The below is from 2005 when Boss Ellen was running for re-election. The choices were slim. As a matter of disclosure, I was so upset with the whole thing that I left town and did not even file absentee. I think it was the first time in over 25 years (since I was old enough to vote) that I chose not to exercise that right:

Our say: Our endorsement for mayor: Ellen Moyer

ANNAPOLIS VOTERS go to the polls on Nov. 8 to pick a mayor for the next four years. Perhaps their decision can best be made by answering two questions: Are you happy with the direction of the city? If not, is there a candidate who can do a better job?
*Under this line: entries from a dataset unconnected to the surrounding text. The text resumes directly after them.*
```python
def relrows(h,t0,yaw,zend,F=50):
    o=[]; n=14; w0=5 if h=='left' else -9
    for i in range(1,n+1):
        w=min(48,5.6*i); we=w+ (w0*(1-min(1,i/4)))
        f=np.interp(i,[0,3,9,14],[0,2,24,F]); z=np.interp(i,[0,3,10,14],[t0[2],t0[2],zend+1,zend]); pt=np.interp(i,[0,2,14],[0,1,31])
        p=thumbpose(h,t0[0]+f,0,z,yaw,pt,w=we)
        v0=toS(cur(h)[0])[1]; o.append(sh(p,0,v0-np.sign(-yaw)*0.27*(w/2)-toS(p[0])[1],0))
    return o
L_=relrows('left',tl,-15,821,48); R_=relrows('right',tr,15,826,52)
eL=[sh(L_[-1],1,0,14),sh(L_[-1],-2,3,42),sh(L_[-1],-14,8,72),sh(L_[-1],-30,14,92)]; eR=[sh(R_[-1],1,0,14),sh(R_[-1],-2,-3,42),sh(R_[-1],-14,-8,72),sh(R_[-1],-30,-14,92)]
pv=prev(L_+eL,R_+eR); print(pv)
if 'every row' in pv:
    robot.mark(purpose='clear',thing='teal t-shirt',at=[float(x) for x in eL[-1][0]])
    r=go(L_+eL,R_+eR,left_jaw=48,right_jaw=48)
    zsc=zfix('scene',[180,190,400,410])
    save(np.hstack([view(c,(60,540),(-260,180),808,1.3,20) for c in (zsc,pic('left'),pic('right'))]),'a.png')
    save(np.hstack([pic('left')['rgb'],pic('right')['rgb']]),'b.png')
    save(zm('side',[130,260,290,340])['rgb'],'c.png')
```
There are signs of prosperity. West Street abounds with new development that eventually will ease the tax burden. The bond rating is excellent. The crime rate is down. And citizens are involved in city projects more than ever, thanks to the current mayor's initiatives. This bodes well for incumbent Ellen Moyer as she seeks a second and last term.
Her opponents - Republican George Kelley and Independent Gil Renaut - hope to exploit the mayor's failures. The Market House is still empty. The city, they believe, is unprepared for the coming development. Citizens are paying more in property taxes despite the mayor's reduction of the tax rate. And Ms. Moyer's prickly personality continues to rankle.
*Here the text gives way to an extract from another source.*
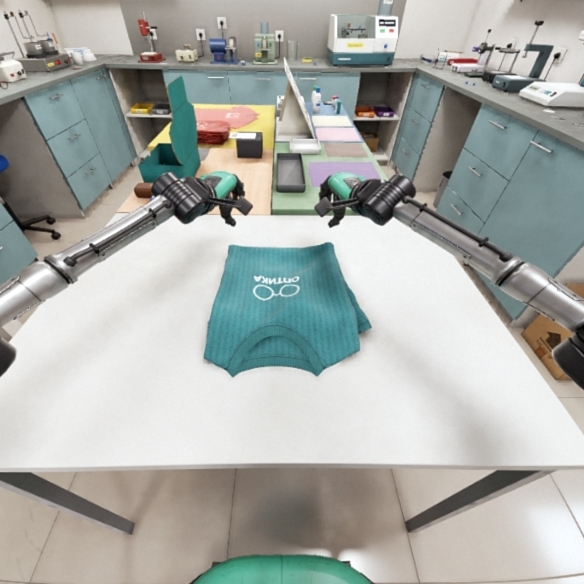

We too find much to fault - our relationship with the mayor's office is among the worst ever. But we cannot let personal differences cloud Ms. Moyer's achievements. We like the way she has turned to the community to take on problems. The best example is a committee that, despite false starts, made modest improvements to downtown parking. Her enthusiasm for galvanizing volunteers stretches from planting flowers to preventing crime.
On her watch, long-ignored West Street is finally starting to live up to its economic potential. Brick pavement has restored a Colonial feel to the first block while, farther up the street, a new parking garage and restored houses have brought vibrancy to a once-abandoned block. Add Park Place and the new Hyatt building, you can't help but feel upbeat about West Street's prospects.
Ms. Moyer has demonstrated an ability to manage difficult challenges. She mustered her staff to respond to the community crisis left by Hurricane Isabel and acted to fill the vacancies in the police and fire departments that plagued mayors before her. She has stood solidly behind environmental protection - dismissed by past mayors - and the maritime community, so important to the city's vitality.
Her opponents are earnest, but their campaigns aren't impressive. Mr. Kelley has little to show for four years as an alderman and has given voters no evidence that he would do better as mayor.
Mr. Renaut, a retired federal attorney and St. John's College graduate, is obviously bright and capable. But his lack of political experience and a vague, uninspired campaign haven't given us any reason to think he would do better than Ms. Moyer.
The biggest problems of the next four years will probably be those that aren't foreseen on Election Day. It's vital that voters select the candidate best equipped to handle the unexpected. Of these three candidates, the most qualified - the one who can best be trusted to react sensibly and in the city's interests - is Ms. Moyer.

And there you have it.......(Thanks to The Capital for supplying these archived editorials)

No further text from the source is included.